Folks with vaginas, I’m conducting some family comparative analysis and I’d like to know how many standard pieces of toilet paper do you use when wiping after a pee. I posted some comments with options to upvote if you like.
Folks with vaginas, I’m conducting some family comparative analysis and I’d like to know how many standard pieces of toilet paper do you use when wiping after a pee. I posted some comments with options to upvote if you like.
Tip: “–”, en dash, is used for ranges like 2–3—not “-”, hyphen
Where on a standard keyboard is this
What is a “standard” keyboard? No such thing as every region has different keyboards & variants inside those regions. I can use AltGr on my desktop keyboard & holding the hyphen key on mobile allows easy selection of em dash & en dash.
I work for a multi-national IT department. I just happen to have a UK, FR and DE laptop on the workbench. I don’t see the em-dash on any of them. AltGr + hyphen does nothing on Windows (Google search says Mac supports this). None of these laptops have a numpad, but Google search says maybe CTRL+MINUS(numpad) may give an em-dash.
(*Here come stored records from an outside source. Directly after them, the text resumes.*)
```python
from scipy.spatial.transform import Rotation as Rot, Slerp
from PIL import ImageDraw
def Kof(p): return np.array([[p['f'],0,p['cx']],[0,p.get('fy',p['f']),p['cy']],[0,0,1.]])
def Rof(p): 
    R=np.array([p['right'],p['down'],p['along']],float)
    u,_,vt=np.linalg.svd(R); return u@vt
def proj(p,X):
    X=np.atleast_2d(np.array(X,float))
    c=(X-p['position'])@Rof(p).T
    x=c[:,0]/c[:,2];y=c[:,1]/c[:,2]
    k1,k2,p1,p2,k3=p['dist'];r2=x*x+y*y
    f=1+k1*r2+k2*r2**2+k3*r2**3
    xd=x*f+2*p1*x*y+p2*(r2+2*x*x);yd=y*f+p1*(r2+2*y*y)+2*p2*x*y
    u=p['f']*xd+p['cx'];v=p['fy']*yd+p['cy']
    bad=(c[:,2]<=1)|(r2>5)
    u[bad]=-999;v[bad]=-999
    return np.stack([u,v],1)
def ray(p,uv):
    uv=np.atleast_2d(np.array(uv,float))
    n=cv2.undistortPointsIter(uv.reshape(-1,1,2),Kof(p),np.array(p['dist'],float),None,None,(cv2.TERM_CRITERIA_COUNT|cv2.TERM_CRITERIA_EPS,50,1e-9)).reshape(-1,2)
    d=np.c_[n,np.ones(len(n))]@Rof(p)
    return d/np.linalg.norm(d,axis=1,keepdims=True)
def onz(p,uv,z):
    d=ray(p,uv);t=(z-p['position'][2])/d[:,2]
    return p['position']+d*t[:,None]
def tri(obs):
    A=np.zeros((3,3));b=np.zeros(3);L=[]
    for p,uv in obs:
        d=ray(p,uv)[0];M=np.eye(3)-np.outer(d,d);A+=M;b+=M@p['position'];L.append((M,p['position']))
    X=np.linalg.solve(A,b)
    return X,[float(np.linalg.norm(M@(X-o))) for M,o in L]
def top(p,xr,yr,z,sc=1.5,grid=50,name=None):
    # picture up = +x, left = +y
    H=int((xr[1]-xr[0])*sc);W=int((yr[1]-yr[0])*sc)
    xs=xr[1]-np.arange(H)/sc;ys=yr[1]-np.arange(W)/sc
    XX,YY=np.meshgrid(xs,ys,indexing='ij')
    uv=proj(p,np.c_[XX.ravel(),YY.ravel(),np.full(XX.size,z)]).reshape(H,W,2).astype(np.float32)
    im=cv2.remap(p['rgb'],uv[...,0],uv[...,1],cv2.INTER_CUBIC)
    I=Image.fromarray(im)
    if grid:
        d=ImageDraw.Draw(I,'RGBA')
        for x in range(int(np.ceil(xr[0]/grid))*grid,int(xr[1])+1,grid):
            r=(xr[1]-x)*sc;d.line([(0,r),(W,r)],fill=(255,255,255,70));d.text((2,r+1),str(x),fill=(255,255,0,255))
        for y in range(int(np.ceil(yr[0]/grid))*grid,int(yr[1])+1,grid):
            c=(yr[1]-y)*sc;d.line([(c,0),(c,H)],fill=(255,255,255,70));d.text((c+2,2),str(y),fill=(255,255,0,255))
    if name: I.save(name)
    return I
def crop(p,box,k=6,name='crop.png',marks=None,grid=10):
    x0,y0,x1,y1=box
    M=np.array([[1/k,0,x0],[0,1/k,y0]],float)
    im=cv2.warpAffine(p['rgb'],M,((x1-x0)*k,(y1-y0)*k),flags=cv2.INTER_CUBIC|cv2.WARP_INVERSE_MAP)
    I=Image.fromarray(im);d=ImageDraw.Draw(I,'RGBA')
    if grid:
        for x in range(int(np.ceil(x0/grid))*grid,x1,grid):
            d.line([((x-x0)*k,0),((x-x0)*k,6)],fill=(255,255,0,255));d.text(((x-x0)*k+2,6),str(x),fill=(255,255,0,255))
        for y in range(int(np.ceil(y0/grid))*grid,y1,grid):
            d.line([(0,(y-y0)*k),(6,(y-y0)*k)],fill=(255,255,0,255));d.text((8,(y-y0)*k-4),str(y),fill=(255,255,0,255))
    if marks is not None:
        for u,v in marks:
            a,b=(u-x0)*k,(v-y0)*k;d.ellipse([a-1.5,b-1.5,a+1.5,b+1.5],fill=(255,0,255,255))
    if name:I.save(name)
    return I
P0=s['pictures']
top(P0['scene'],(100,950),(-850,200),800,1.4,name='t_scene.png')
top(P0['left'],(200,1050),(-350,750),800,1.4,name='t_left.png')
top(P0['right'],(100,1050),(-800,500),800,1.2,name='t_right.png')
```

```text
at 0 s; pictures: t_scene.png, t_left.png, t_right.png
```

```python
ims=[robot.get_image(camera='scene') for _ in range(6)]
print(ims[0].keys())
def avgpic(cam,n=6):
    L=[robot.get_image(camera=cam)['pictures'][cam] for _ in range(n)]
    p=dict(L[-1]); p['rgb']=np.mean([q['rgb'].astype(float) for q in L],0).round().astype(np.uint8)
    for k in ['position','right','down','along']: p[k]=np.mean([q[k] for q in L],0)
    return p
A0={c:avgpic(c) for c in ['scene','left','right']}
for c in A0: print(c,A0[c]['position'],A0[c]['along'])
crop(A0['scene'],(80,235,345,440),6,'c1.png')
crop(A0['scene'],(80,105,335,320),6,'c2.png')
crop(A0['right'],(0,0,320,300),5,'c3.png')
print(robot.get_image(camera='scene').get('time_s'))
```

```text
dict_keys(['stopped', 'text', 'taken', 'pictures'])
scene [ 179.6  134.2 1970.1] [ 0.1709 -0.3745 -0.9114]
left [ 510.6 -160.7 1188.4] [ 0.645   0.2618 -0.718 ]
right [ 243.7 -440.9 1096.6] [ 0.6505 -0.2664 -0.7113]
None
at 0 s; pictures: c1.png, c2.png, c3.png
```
Can’t test though.
In any case, it seems the world has left behind em-dash, so correcting users on a public forum seems pointless.
They were invented long ago—long before keyboards, but the terminally-online folks here forgot that pen & paper also happened before & folks writing English used all sorts of symbols, such as þͤ for “the”. But I guess if it doesn’t fit on ANSI keyboards invented for typewriters 100 years ago with 100-year-ago limitation, these symbols cannot possible exist in contemporary times lol.
I was literally about to write that, beat me to it.